Form 6-K

 

 

UNITED STATES

SECURITIES AND EXCHANGE COMMISSION

Washington, D.C. 20549

 

 

FORM 6-K

 

 

REPORT OF FOREIGN PRIVATE ISSUER

PURSUANT TO RULE 13a-16 OR 15d-16

UNDER THE SECURITIES EXCHANGE ACT OF 1934

For the month of January 2025

Commission File Number: 001-39216

 

 

Huize Holding Limited

(Registrant’s Name)

 

 

49/F, Building T1, Qianhai Financial Centre, Linhai Avenue,

Qianhai Shenzhen-Hong Kong Cooperation Zone, Shenzhen 518000

People’s Republic of China

(Address of Principal Executive Offices)

 

 

Indicate by check mark whether the registrant files or will file annual reports under cover Form 20-F or Form 40-F.

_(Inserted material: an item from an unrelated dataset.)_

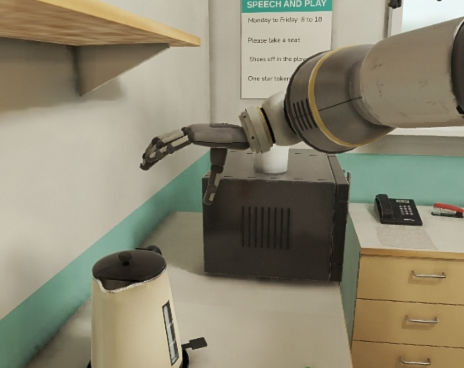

Form 20-F ☒   Form  40-F ☐

 

 

 


EXHIBIT INDEX

 

Exhibit No.    Description
99.1    Press Releases


SIGNATURES

Pursuant to the requirements of the Securities Exchange Act of 1934, the registrant has duly caused this report to be signed on its behalf by the undersigned, thereunto duly authorized.

 

Huize Holding Limited
By   :  

/s/ Ronald Tam

Name   :   Ronald Tam
Title   :   Co-Chief Financial Officer

Date: January 6, 2025

EX-99.1

Exhibit 99.1

Huize Regains Compliance with Nasdaq Minimum Bid Price Requirement

SHENZHEN, China, December 31, 2024 — Huize Holding Limited, (“Huize” or the “Company”) (NASDAQ: HUIZ), a leading insurance technology platform connecting consumers, insurance carriers and distribution partners digitally through data-driven and AI-powered solutions in Asia, today announced that it has received a notification letter (the “Compliance Notice”) from the Listing Qualifications Department of the Nasdaq Stock Market Inc. (“Nasdaq”) dated December 30, 2024, informing the Company that it has regained compliance with Nasdaq Listing Rule 5450(a)(1) (the “Minimum Bid Price Requirement”).

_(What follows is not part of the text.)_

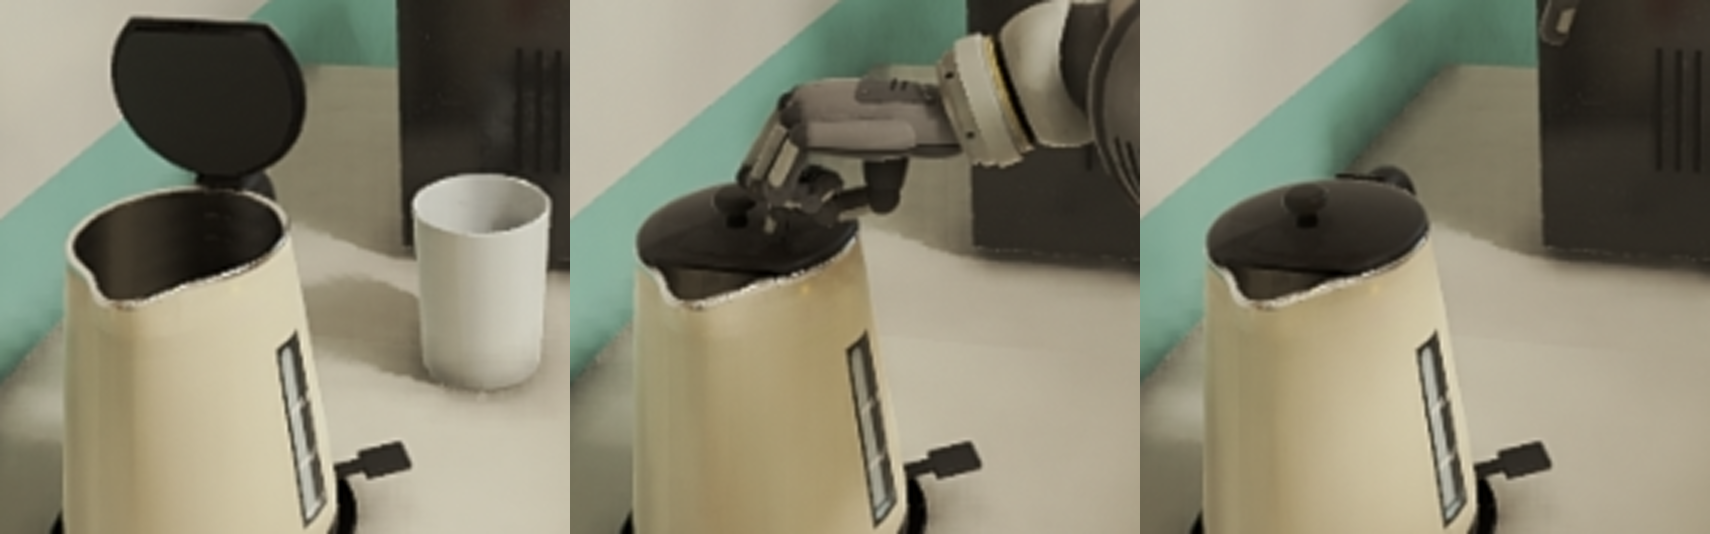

As previously disclosed, the Company was notified by Nasdaq on September 10, 2024 that the Company was not in compliance with the Minimum Bid Price Requirement, as the closing bid price of the Company’s American depositary shares (“ADSs”) was below US$1.00 per share for 30 consecutive business days.

On December 30, 2024, Nasdaq confirmed in the Compliance Notice that the closing bid price of the Company’s ADSs has been at US$1.00 per share or greater for 10 consecutive business days, from December 9, 2024, to December 27, 2024. Accordingly, the Company has regained compliance with Nasdaq Listing Rule 5450(a)(1), and the matter is closed.

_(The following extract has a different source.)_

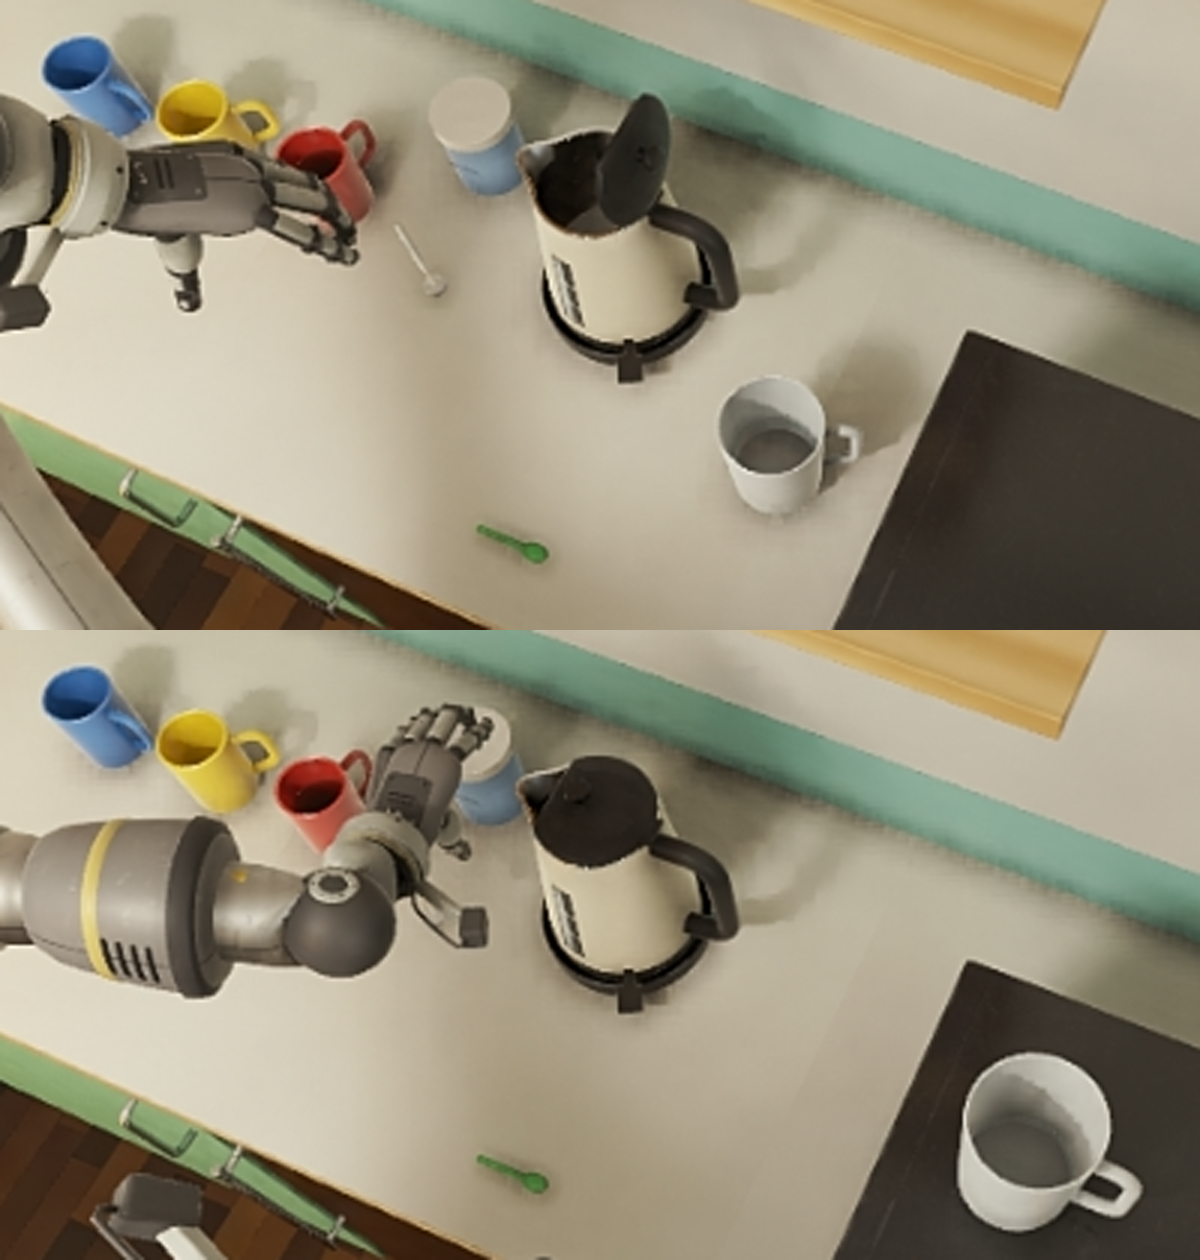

About Huize Holding Limited

Huize Holding Limited is a leading insurance technology platform connecting consumers, insurance carriers and distribution partners digitally through data-driven and AI-powered solutions in Asia. Targeting mass affluent consumers, Huize is dedicated to serving consumers for their life-long insurance needs. Its online-to-offline integrated insurance ecosystem covers the entire insurance life cycle and offers consumers a wide spectrum of insurance products, one-stop services, and a streamlined transaction experience across all scenarios. By leveraging AI, data analytics, and digital capabilities, Huize empowers the insurance service chain with proprietary technology-enabled solutions for insurance consultation, user engagement, marketing, risk management, and claims service.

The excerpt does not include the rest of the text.